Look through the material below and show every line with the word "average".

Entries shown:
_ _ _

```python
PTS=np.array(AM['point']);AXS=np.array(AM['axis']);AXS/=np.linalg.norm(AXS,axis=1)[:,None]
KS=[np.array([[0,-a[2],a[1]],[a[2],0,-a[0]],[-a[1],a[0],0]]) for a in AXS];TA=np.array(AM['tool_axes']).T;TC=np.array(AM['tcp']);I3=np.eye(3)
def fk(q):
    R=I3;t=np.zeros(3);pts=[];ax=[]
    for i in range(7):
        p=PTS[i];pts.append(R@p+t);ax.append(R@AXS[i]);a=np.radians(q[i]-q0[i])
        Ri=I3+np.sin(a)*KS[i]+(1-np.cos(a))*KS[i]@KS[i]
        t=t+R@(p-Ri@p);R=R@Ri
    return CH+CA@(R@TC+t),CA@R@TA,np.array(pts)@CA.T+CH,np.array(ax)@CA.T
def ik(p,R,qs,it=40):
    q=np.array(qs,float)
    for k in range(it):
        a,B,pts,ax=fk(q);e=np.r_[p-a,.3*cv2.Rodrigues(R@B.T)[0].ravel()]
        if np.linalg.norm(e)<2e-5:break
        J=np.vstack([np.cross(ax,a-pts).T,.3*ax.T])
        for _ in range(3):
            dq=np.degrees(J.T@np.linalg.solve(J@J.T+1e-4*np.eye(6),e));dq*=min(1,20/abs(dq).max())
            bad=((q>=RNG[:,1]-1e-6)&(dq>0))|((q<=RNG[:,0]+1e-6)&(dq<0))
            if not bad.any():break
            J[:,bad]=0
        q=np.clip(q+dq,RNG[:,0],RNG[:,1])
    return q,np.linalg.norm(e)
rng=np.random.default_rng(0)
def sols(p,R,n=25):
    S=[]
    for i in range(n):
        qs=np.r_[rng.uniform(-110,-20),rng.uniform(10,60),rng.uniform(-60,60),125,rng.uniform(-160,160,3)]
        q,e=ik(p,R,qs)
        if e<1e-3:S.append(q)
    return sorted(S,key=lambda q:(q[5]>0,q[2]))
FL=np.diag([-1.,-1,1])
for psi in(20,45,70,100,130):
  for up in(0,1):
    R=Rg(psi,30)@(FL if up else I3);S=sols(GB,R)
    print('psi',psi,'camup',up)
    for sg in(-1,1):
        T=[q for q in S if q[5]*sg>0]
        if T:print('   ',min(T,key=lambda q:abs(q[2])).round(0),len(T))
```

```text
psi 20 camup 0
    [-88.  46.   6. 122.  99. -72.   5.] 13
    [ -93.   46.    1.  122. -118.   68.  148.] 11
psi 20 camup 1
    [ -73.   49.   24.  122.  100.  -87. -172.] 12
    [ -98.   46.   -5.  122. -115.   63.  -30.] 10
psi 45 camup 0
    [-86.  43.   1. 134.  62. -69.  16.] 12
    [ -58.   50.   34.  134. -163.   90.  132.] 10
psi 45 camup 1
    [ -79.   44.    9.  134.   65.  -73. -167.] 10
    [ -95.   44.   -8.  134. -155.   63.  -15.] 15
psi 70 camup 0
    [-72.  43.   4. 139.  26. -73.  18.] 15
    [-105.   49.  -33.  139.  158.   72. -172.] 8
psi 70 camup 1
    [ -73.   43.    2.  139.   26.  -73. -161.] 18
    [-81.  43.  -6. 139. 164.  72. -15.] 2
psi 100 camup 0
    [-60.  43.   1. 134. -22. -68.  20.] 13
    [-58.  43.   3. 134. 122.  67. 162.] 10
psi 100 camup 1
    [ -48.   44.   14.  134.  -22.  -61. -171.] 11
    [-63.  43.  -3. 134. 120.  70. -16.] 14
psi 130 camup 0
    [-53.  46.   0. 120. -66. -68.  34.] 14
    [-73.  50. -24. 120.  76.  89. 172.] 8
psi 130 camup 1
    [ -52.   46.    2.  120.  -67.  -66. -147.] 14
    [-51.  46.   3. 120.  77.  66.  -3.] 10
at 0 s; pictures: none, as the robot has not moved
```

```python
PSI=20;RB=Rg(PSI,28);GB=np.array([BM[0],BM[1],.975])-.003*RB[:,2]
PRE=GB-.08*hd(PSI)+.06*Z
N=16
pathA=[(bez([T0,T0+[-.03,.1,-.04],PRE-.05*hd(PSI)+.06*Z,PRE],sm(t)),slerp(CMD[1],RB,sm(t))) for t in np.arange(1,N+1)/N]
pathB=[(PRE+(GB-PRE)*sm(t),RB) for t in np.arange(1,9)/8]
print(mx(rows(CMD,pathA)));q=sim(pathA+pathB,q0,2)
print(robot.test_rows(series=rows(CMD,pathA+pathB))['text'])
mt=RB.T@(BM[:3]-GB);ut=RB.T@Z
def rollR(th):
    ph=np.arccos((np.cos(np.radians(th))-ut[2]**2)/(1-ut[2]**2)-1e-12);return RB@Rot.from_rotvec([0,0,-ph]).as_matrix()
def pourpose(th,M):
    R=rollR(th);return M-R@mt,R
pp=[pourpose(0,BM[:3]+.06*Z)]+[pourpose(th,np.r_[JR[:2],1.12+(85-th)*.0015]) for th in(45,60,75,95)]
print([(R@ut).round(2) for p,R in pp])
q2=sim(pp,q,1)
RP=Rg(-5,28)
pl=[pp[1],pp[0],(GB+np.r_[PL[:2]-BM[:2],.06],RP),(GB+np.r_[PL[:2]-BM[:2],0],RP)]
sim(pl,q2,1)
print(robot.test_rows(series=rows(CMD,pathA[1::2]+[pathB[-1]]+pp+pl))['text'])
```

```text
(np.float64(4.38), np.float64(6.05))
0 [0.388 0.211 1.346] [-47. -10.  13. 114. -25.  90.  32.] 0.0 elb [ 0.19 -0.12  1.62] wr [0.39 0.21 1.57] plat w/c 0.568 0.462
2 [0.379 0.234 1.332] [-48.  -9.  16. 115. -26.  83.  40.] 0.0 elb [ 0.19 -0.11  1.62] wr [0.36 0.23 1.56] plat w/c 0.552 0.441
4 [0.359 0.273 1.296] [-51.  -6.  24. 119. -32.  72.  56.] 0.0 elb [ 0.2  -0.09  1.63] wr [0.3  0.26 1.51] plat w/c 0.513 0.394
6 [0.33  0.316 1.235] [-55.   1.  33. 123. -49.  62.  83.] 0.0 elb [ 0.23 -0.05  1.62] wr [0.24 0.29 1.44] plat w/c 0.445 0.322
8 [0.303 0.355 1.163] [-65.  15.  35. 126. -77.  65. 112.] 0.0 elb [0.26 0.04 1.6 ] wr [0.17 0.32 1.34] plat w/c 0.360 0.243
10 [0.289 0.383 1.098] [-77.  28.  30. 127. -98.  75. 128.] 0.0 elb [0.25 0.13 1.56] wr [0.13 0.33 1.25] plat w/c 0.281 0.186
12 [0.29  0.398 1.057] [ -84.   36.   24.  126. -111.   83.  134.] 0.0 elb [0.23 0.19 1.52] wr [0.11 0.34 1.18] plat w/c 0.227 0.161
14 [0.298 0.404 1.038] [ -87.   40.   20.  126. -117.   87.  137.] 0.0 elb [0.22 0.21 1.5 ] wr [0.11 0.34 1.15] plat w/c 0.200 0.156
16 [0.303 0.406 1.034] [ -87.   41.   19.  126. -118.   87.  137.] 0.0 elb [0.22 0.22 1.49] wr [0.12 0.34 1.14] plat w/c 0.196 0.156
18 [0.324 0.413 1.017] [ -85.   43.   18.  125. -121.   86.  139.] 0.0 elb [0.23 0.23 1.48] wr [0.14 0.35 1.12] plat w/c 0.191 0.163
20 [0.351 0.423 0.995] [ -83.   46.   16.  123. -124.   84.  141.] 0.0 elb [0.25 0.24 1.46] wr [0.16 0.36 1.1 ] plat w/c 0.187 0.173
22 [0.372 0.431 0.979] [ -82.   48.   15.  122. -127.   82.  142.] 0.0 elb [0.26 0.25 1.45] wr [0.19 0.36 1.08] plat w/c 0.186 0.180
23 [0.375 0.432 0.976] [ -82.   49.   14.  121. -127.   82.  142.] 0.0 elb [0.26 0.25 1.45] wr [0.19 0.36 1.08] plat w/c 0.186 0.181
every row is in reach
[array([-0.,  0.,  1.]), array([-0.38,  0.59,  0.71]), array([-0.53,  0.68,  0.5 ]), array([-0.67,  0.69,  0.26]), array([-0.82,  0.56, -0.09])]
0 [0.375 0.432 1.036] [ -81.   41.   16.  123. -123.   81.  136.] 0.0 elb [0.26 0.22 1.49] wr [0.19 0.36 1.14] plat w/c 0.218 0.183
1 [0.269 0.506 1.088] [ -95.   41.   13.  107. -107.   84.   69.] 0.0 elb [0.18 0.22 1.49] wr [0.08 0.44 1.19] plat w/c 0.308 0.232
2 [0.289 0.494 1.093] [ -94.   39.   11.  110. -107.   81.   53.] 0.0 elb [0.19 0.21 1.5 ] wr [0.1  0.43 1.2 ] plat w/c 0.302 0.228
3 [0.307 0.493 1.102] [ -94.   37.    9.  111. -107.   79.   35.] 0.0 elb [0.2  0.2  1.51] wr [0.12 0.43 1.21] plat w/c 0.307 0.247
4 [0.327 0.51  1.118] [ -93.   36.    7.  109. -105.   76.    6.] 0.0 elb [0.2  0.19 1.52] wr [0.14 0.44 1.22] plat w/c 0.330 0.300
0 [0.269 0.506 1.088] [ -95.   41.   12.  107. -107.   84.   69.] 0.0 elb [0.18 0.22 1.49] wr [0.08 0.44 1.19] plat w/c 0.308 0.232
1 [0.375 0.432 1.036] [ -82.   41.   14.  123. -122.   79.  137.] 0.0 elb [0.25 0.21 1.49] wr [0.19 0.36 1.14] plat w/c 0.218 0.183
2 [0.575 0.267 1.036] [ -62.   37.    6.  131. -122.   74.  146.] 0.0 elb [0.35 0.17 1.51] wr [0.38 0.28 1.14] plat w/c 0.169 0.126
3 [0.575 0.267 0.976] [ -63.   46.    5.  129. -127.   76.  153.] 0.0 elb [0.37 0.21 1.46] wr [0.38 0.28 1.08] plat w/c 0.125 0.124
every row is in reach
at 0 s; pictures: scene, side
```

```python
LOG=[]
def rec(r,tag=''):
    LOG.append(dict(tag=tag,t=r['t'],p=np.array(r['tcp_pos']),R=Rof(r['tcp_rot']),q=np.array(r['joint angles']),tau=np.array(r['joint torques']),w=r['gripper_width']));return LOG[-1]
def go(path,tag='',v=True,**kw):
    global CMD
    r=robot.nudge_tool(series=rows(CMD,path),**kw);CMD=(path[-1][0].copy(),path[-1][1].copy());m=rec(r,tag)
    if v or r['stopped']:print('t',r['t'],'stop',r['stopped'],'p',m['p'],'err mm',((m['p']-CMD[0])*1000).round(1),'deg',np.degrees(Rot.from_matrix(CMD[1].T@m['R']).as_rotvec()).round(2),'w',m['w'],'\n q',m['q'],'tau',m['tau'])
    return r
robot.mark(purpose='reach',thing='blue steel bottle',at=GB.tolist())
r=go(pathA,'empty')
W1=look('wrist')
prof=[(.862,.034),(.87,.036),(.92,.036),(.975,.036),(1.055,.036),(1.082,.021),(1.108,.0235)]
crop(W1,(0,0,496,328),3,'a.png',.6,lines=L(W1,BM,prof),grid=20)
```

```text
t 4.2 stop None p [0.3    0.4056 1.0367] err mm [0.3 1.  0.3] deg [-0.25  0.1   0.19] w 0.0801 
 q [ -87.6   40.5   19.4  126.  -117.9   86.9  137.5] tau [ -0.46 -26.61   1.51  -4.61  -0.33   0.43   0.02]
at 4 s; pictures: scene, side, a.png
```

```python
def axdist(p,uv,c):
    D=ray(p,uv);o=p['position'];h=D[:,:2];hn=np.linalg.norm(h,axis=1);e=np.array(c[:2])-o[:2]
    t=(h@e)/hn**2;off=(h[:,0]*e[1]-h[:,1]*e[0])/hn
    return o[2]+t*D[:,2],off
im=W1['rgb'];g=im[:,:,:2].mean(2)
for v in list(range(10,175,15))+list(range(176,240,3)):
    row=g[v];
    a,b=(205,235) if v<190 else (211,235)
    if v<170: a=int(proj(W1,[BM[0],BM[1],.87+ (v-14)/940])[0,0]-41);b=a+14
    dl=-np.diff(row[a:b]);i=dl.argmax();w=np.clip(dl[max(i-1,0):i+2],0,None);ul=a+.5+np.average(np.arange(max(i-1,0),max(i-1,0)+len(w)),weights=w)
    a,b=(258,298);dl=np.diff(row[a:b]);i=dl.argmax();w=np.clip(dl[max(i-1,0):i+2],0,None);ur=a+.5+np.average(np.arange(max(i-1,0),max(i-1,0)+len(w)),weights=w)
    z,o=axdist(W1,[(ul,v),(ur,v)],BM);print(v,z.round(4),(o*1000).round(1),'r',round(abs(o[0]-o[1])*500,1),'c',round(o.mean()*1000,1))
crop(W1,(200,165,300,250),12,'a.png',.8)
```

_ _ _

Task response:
    dl=-np.diff(row[a:b]);i=dl.argmax();w=np.clip(dl[max(i-1,0):i+2],0,None);ul=a+.5+np.average(np.arange(max(i-1,0),max(i-1,0)+len(w)),weights=w)
    a,b=(258,298);dl=np.diff(row[a:b]);i=dl.argmax();w=np.clip(dl[max(i-1,0):i+2],0,None);ur=a+.5+np.average(np.arange(max(i-1,0),max(i-1,0)+len(w)),weights=w)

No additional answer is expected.